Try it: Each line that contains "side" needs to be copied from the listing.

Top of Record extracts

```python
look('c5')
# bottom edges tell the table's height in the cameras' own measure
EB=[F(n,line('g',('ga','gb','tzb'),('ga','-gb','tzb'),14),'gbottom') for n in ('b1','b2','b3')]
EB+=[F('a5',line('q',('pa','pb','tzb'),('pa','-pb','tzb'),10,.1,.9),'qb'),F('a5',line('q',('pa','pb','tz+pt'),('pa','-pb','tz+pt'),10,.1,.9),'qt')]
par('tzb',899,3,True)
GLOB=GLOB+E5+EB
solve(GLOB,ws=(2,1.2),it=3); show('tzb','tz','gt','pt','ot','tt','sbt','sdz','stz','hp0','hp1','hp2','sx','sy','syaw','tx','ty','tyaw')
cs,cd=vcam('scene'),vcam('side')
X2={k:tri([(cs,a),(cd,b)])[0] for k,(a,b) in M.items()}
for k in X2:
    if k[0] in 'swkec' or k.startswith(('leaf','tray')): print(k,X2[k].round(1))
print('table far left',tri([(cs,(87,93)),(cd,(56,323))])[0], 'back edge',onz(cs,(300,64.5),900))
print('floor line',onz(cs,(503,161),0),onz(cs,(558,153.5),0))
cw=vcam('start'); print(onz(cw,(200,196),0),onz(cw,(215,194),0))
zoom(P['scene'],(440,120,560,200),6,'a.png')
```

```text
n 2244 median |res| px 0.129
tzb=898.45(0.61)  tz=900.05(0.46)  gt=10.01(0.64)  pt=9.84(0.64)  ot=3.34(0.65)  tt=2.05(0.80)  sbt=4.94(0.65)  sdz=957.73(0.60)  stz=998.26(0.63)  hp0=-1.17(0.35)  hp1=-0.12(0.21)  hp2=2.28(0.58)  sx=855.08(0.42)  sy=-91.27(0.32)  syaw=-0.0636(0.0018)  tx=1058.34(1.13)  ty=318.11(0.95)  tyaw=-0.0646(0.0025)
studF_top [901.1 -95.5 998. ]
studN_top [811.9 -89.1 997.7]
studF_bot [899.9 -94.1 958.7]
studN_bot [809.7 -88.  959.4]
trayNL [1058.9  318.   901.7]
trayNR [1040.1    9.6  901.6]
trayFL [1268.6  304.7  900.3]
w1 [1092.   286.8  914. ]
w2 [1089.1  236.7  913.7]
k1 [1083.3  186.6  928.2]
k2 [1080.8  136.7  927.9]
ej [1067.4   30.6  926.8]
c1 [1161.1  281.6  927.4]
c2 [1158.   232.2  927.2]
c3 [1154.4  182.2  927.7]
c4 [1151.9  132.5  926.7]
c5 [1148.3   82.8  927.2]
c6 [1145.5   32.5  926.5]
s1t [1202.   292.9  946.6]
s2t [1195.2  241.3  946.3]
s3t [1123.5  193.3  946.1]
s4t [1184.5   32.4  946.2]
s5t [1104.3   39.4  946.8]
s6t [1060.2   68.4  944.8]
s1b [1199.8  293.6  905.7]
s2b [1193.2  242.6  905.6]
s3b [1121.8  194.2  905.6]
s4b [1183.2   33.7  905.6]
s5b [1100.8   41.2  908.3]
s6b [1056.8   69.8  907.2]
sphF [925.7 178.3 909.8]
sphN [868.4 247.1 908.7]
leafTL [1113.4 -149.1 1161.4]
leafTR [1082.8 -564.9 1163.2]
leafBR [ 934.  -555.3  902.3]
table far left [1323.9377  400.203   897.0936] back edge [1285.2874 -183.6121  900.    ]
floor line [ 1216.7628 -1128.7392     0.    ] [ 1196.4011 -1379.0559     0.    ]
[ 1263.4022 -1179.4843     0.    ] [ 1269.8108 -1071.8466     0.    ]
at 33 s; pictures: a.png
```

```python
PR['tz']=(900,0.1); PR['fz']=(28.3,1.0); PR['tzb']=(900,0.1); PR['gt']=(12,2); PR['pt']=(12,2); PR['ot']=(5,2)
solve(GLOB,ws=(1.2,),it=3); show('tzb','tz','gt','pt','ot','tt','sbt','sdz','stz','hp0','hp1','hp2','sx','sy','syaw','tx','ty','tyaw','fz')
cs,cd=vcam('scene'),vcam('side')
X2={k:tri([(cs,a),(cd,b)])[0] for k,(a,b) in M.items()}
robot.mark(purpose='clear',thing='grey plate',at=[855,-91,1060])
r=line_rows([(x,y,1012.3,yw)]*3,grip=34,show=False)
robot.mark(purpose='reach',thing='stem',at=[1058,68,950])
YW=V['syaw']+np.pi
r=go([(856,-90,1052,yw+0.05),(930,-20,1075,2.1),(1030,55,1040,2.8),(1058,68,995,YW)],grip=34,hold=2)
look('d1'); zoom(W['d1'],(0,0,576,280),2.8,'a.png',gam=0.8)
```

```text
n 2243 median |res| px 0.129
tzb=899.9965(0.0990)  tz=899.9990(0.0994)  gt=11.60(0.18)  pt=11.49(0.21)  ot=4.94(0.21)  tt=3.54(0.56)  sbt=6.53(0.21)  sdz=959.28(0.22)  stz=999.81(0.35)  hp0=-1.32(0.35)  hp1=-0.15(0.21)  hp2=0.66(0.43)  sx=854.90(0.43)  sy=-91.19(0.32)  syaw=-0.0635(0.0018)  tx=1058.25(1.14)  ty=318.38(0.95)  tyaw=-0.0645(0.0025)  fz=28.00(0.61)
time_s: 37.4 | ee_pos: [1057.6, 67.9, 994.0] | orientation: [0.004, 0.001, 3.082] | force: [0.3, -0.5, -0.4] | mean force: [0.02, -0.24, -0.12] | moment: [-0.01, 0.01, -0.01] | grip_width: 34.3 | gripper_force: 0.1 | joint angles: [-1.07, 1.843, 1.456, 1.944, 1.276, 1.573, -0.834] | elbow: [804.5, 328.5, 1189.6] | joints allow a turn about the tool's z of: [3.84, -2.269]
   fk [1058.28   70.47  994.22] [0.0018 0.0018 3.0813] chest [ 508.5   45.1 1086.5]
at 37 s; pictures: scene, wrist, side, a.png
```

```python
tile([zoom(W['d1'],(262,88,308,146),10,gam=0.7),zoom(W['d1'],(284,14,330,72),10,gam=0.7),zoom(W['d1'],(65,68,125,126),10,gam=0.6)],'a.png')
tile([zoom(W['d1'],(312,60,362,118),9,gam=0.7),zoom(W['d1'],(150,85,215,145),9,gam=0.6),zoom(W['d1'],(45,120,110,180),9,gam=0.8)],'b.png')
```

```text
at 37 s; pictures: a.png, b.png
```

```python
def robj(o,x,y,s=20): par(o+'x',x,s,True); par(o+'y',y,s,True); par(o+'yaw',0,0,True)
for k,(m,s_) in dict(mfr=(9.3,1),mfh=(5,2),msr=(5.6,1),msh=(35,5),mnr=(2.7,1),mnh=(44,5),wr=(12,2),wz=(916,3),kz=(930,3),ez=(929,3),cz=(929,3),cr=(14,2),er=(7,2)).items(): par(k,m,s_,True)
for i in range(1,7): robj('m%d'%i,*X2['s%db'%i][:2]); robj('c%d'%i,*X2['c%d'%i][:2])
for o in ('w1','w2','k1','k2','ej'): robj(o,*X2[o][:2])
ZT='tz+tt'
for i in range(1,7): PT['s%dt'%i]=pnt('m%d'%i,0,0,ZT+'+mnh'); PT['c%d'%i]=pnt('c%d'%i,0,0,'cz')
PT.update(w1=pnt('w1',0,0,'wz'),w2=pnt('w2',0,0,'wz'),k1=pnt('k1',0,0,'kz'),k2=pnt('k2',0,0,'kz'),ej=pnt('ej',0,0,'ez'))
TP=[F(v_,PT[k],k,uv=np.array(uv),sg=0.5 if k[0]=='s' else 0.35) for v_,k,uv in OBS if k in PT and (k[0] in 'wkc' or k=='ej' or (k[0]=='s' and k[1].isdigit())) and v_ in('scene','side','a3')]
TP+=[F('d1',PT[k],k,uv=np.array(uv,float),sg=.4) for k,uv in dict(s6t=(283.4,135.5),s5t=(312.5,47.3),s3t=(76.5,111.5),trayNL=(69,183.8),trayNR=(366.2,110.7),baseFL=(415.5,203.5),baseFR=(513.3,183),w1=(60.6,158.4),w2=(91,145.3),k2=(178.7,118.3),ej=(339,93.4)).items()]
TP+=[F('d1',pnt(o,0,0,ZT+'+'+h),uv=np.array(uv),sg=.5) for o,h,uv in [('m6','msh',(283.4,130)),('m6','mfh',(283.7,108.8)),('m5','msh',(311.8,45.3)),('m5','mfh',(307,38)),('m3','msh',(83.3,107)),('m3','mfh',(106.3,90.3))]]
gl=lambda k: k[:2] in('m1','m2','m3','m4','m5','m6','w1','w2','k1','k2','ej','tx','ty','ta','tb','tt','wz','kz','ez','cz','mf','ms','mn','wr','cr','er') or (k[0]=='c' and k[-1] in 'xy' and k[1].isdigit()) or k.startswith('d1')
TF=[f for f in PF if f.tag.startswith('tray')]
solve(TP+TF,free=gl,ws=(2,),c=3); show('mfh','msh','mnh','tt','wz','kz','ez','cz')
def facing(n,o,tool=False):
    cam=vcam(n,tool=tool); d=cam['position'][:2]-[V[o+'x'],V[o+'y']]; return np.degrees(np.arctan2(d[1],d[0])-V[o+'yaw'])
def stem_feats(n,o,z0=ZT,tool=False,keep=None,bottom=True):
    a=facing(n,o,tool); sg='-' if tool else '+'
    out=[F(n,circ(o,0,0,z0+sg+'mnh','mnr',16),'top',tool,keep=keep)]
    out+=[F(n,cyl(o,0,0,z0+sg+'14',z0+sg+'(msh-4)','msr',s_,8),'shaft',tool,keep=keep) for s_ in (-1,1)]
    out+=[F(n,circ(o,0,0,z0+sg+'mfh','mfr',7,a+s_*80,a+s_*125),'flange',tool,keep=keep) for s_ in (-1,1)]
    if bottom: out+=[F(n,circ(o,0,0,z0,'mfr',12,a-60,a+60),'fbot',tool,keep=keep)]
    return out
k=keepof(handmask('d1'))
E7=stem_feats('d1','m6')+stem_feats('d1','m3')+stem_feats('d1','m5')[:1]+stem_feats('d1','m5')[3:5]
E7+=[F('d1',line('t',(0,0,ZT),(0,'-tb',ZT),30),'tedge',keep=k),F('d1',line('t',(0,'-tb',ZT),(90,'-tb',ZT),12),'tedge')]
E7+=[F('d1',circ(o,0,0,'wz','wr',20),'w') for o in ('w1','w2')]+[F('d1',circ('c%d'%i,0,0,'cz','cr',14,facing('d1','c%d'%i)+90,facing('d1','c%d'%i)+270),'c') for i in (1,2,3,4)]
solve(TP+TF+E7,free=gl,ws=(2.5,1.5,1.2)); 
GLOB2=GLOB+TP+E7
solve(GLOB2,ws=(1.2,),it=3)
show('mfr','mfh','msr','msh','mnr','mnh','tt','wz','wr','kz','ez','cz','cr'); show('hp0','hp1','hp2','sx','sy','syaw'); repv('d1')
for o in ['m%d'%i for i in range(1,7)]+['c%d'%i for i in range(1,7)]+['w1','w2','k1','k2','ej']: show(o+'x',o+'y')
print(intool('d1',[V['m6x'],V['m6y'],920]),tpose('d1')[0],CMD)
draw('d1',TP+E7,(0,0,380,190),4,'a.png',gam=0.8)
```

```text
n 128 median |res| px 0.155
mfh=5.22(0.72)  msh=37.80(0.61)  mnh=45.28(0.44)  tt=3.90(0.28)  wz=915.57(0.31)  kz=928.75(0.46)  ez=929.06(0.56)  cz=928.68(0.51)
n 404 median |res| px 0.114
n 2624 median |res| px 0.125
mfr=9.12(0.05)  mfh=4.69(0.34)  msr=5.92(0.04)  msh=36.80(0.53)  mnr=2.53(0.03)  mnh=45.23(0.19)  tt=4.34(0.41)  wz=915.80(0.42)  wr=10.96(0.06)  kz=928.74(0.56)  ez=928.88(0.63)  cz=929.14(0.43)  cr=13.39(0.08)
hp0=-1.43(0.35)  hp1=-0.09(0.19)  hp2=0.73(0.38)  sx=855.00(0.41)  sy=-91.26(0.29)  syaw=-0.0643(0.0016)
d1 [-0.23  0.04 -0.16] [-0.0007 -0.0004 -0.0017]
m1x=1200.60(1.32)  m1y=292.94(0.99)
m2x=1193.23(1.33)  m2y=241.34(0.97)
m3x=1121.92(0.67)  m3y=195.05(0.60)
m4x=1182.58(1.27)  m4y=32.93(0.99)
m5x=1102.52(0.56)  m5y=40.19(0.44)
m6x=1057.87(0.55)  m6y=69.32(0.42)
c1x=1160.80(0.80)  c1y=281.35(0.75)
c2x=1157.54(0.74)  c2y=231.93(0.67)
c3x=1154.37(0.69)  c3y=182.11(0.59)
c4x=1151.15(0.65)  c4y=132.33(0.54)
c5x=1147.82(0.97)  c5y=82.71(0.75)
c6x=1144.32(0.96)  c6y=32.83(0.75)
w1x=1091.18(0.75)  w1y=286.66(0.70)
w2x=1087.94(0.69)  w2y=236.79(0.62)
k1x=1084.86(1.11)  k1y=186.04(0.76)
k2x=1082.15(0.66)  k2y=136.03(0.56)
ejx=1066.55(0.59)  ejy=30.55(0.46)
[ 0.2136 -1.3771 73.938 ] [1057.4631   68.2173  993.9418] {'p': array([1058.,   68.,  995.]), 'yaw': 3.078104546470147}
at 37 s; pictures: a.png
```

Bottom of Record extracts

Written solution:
cs,cd=vcam('scene'),vcam('side')
cs,cd=vcam('scene'),vcam('side')
at 37 s; pictures: scene, wrist, side, a.png
TP=[F(v_,PT[k],k,uv=np.array(uv),sg=0.5 if k[0]=='s' else 0.35) for v_,k,uv in OBS if k in PT and (k[0] in 'wkc' or k=='ej' or (k[0]=='s' and k[1].isdigit())) and v_ in('scene','side','a3')]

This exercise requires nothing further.